A recapitalization can get business owners higher prices because private equity firms usually buy, build and sell a company within three to seven years and want to build value to maximize future profits. Recapitalizations require the owner to keep a share of the business, and when it is sold again, they’re able to cash out the rest of their portion.

If the business has doubled or tripled in value, the share they’ve left in the business could even exceed the initial sale price, Beagle said.

Recapitalizing with a private equity group also gives business owners access to the group’s employees, who often have extensive managerial and executive experience. Those executives can help plan the company’s future, Mitman said.

“A lot of business owners don’t have a succession plan,” Mitman said. “And private equity guys have experience in hiring and firing management teams. They can help you select and groom a new team.”

By recapitalizing with a private equity group, owners of small businesses may be more willing to take some risks to achieve long-term success, Beagle and Mitman said.

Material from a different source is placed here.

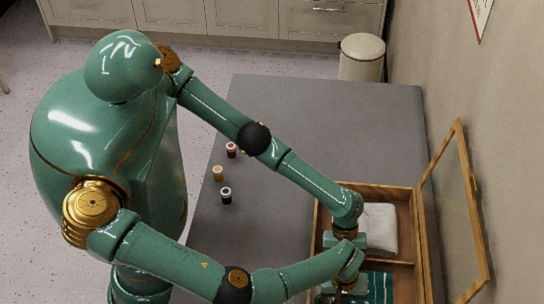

Private equity groups are playing the biggest role in the growing popularity of recapitalizations, said Robert Bellin, chairman emeritus of the board of directors at Milwaukee-based Reinhart Boerner Van Duren S.C. Bellin routinely consults clients on business formation, licensing, succession planning, recapitalization, acquisition and divestitures. However, real estate investment trusts (REITs) and employee stock ownership programs also have helped drive interest in recapitalizations, he said.

A partial sale often works best for business owners who have started their companies from scratch and can’t bear to step away.

“There’s always a balance between people that built a business,” he said “They can’t bring themselves to part with it, but they have a desire to take some of their money out.”

Interest in recapitalizations will continue as long as private equity buyers have an appetite for healthy companies, Bellin, Mitman and Beagle said. And private equity doesn’t show any signs of slowing down its levels of activity now – because interest rates are still low, banks are still willing to lend money and private equity groups still have large amounts of money to spend.

“It will all continue until we get a correction,” Bellin said. “The question is when and what that will be. That’s the least of our worries – we had an oil crisis, and that stabilized. The market’s back on track. One thing you can count on is that it’s something we don’t expect.”